Uber has clearly seen a downturn in the need for its core ridesharing app since the start of the coronavirus pandemic. But now, the company is utilizing a service it quietly launched in April in a few select markets just in time for the holiday shipping spree: Uber Connect. Uber Connect is available for sending and receiving packages in thousands of new locations, arriving in 2,400 US cities this week. For sending out a holiday gift or a box of chocolate chip cookies, you put in your recipient’s address and contact info. When a delivery driver arrives at your location, you meet at the curb and put the items in the trunk to keep it a contactless experience. On the other end the recipient is notified when the package arrives if they have the Uber app.
As the world takes a closer look at sustainability and the impact of carbon emissions on climate change, more and more global companies are changing their business processes and technologies to reduce their impact on climate change. We have seen this from a number of companies looking to end deforestation or make the switch to renewable energy sources. United Natural Foods Inc. (UNFI) is the latest to make a major announcement in its efforts to reduce its impact on climate change by setting science-based emissions reduction targets covering its own operations and value chain. The wholesale grocery distributor expects its targets will align with the goals of the Paris Agreement to limit global temperature rise to well below 2°C above pre-industrial levels, and to pursue efforts to limit warming to 1.5°C for the best chance of avoiding the worst impacts of climate change.
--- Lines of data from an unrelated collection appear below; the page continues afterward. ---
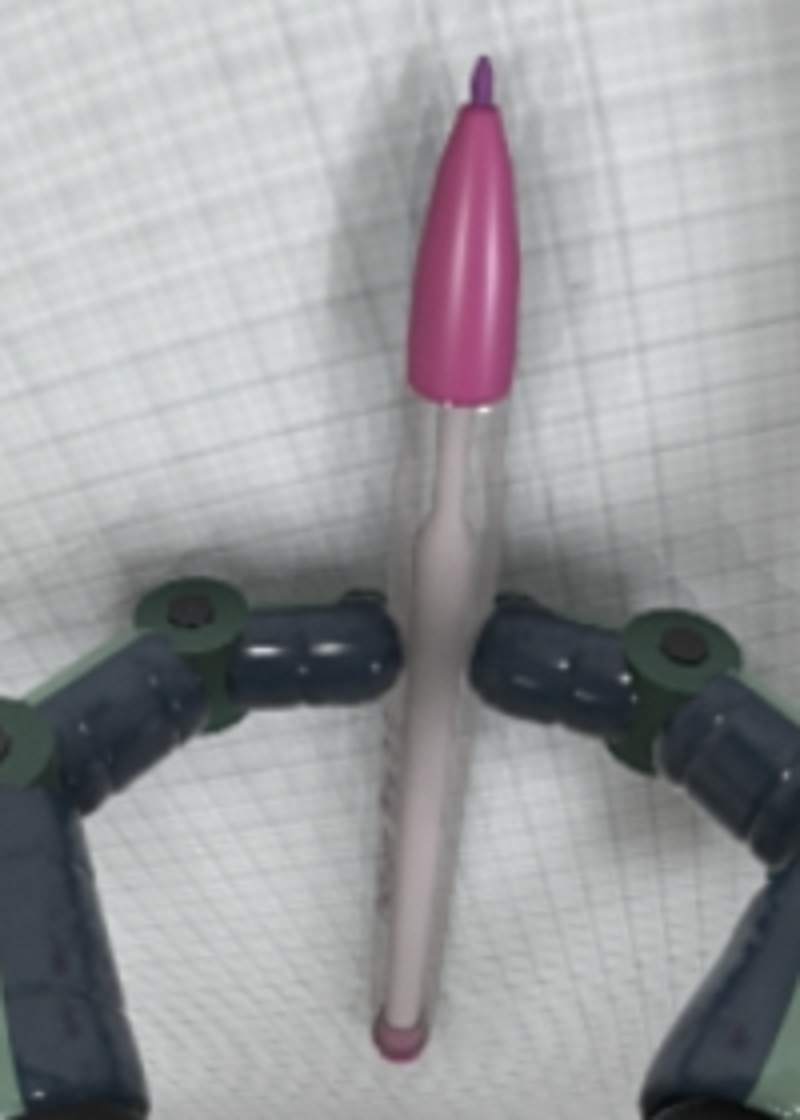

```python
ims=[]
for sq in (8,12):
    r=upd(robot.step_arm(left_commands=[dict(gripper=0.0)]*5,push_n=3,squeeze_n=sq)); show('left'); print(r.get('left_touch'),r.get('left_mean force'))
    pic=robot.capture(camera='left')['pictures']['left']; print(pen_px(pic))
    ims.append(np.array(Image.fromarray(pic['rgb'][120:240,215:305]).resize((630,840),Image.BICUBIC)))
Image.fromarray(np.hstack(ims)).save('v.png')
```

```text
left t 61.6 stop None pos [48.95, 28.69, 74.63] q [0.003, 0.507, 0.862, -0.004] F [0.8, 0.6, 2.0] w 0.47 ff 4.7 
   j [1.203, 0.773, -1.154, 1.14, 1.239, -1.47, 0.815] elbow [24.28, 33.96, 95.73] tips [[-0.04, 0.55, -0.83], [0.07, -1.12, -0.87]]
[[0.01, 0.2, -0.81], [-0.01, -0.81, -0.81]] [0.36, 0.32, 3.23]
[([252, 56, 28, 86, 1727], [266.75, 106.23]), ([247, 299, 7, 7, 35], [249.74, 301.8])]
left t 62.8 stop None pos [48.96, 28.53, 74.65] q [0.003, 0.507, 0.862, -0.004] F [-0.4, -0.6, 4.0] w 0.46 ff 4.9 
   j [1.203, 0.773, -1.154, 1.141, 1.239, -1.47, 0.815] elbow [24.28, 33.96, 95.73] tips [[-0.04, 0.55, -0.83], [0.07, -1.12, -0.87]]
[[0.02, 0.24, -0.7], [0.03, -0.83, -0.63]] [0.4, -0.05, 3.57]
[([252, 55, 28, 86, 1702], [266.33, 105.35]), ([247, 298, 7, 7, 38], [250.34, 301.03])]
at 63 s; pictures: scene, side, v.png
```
One of the most fickle products when it comes to accurately forecasting supply and demand is Christmas trees. With the coronavirus pandemic experiencing another global surge, no one was really sure how Christmas tree sales would go this year. For those farmers in Europe that sell trees, things are going well. However, even when things are going well, there are always issues that arise. For example, in Denmark, the industry relies on workers from Eastern Europe during the season. The supply has dried up due to cross-border travel restrictions. But, demand for trees is surging, as more people seem to be getting in the festive mood to counteract the general glumness of the pandemic. Even with the growing complexities of the supply chain due to COVID-19, tree farmers are in bright spirits.
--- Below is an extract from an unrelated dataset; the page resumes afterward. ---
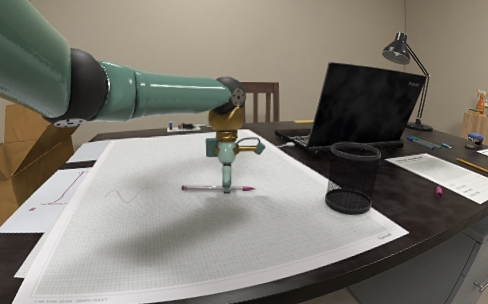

And while Christmas trees appear to be in ample supply even with growing demand, the same does not hold true for cookies in the US. Campbell Soup Co., the maker of Pepperidge Farm cookies, warned it’s working through “supply constraints” in its cookie division, which makes familiar packaged varieties like Milano and Chessmen. The shortage is a combination of COVID-related labor shortages and elevated demand. According to a report by Top Data, cookie demand in the US has surged by 25 percent during COVID, with one in five Americans consuming more than three cookies per day. The holidays bring about an expected surge each year, but this year, cookie companies simply might not be able to meet the demand.
That’s all for this week and this year. Thank you for reading, and we’ll see you next year. Enjoy the weekend, the holiday season, and the song of the week, Led Zeppelin’s Thank You.